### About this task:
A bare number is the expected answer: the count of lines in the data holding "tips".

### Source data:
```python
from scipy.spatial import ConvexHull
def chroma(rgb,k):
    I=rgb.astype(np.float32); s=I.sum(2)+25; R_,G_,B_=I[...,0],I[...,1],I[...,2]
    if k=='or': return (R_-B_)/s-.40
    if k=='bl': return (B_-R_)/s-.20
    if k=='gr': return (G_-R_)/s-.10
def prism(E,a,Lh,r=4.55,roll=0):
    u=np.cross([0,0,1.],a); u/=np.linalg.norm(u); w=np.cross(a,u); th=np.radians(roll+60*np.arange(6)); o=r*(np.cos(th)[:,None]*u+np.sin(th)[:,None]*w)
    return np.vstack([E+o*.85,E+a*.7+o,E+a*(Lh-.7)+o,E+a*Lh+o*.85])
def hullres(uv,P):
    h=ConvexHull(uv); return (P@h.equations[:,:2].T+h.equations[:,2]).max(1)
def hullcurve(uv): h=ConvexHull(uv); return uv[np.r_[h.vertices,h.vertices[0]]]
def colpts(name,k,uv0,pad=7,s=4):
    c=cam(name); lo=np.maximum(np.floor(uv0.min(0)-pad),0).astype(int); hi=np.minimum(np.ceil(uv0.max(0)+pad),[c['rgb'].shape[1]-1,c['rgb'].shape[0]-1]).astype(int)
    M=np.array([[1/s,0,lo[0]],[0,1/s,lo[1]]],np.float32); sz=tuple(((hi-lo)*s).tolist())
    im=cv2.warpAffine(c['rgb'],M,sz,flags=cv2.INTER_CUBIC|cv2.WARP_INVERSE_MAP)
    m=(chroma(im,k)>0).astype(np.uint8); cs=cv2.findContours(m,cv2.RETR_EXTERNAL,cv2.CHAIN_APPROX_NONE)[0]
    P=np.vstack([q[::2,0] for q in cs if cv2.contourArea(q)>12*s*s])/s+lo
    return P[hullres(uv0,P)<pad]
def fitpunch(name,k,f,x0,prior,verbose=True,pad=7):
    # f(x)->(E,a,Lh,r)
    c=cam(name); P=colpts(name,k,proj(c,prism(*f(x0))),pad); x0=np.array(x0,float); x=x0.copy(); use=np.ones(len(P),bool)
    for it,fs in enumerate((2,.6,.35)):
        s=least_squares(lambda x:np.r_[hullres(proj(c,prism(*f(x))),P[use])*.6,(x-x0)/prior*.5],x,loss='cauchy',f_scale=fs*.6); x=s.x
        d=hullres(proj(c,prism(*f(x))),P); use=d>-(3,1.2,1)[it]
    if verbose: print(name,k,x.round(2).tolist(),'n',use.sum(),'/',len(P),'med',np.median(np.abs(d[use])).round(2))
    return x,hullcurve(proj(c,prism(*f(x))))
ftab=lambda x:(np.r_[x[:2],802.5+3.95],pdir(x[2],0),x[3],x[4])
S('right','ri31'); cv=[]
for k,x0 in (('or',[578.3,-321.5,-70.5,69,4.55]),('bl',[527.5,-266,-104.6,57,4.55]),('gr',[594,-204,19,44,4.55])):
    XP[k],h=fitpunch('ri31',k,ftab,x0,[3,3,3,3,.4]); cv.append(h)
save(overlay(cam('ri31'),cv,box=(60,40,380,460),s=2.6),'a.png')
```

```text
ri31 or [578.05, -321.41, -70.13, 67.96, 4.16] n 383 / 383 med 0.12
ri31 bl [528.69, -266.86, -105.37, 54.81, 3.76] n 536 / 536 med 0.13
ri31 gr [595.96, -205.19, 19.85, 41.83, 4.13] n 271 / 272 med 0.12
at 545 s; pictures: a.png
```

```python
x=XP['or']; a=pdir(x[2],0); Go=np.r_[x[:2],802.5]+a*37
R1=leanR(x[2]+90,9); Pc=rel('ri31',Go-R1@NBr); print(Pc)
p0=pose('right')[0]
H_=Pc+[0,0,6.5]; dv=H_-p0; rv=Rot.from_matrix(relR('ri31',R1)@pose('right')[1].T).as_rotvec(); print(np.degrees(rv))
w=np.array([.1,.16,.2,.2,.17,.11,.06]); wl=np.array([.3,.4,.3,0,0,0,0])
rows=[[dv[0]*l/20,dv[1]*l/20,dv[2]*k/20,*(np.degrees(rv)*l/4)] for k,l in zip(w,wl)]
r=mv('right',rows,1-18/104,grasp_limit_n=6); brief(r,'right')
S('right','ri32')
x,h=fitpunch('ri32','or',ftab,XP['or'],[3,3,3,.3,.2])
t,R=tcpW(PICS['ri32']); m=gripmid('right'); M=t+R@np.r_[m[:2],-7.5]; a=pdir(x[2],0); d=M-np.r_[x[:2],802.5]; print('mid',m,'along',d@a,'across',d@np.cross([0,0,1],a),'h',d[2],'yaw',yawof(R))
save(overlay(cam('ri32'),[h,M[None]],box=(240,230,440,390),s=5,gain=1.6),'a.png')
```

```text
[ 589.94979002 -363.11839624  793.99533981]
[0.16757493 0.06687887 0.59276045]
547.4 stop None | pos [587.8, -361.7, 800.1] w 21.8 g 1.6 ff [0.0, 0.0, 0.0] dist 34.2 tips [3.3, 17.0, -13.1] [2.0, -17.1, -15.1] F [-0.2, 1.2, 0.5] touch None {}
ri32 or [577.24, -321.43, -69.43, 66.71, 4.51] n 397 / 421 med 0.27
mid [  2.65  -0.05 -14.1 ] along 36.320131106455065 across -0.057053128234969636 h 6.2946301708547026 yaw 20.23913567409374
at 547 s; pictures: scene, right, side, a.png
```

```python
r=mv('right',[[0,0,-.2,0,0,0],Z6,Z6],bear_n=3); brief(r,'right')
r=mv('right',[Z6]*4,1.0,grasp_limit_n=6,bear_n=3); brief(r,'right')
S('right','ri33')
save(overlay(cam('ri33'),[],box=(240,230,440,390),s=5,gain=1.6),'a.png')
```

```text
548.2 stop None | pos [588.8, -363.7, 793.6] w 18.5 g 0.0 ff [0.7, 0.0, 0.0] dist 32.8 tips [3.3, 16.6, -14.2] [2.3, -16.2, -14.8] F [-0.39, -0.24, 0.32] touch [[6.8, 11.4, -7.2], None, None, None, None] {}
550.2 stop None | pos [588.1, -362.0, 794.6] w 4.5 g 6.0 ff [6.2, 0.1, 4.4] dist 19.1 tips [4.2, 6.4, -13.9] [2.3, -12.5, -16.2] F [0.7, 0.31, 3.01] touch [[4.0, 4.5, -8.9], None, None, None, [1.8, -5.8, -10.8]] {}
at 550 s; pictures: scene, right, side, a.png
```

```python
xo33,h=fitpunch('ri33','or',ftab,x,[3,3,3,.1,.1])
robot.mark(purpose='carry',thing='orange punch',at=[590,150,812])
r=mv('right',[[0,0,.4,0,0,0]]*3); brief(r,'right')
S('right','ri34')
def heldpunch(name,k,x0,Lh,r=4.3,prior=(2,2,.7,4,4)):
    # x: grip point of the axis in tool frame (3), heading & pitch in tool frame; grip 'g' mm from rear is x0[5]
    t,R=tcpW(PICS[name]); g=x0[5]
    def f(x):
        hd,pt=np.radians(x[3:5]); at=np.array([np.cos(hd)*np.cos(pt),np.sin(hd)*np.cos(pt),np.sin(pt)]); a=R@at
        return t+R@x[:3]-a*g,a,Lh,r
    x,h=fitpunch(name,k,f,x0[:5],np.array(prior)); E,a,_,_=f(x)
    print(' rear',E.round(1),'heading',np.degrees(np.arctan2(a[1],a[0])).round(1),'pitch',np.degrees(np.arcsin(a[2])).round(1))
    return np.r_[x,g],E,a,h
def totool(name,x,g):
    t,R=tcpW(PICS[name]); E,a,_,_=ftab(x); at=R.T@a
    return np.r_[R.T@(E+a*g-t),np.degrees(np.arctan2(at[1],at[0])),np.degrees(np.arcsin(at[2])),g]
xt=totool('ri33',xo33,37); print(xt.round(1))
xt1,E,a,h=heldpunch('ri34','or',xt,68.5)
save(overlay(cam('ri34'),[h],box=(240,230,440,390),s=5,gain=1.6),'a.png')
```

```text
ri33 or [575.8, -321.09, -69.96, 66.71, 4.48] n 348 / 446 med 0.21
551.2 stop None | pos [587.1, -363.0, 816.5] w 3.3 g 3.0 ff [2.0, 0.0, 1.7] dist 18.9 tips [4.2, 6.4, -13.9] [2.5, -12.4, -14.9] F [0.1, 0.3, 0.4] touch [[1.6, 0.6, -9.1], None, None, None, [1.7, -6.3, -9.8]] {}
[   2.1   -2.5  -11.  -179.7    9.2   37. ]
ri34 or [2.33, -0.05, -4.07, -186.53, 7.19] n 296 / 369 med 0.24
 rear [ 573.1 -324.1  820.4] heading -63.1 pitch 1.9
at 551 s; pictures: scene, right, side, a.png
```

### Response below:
4